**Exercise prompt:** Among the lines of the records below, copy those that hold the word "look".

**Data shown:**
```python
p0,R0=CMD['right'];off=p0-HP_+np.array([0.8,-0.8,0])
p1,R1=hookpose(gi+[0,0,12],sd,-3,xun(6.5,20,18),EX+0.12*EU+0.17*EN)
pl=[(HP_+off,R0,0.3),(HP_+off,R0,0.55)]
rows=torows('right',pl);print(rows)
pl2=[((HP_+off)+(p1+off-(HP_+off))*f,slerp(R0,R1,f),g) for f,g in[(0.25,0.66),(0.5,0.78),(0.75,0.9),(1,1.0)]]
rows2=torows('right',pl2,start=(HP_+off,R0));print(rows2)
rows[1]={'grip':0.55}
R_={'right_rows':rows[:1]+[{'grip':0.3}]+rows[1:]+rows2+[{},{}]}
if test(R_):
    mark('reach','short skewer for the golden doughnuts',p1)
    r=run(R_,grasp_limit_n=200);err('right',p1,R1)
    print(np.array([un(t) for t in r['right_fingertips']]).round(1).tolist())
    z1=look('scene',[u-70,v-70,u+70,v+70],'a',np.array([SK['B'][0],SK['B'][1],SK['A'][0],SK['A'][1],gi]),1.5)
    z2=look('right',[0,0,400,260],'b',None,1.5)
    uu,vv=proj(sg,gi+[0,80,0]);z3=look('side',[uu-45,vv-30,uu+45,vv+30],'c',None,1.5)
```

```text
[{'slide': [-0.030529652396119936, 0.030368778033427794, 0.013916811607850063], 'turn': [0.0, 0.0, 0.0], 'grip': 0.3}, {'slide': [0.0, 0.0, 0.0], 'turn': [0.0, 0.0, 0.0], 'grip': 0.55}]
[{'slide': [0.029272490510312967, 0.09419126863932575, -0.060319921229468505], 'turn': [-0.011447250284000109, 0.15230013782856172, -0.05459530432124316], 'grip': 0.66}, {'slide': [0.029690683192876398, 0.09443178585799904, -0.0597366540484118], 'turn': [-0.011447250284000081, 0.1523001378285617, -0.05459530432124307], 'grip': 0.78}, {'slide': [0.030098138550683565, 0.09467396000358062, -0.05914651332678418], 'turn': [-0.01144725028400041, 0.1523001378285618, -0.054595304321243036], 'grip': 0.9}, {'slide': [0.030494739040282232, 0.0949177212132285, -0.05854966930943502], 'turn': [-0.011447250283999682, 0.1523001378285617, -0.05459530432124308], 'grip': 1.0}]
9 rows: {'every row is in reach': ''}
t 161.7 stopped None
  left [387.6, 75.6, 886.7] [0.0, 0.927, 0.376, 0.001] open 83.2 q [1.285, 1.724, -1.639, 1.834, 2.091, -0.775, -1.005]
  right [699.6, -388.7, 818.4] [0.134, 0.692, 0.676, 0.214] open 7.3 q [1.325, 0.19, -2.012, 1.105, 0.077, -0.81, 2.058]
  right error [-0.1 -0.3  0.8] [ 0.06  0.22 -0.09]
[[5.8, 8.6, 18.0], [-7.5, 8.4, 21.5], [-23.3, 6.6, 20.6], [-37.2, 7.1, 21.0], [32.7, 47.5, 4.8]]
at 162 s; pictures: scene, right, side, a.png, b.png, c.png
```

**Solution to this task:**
    z1=look('scene',[u-70,v-70,u+70,v+70],'a',np.array([SK['B'][0],SK['B'][1],SK['A'][0],SK['A'][1],gi]),1.5)
    z2=look('right',[0,0,400,260],'b',None,1.5)
    uu,vv=proj(sg,gi+[0,80,0]);z3=look('side',[uu-45,vv-30,uu+45,vv+30],'c',None,1.5)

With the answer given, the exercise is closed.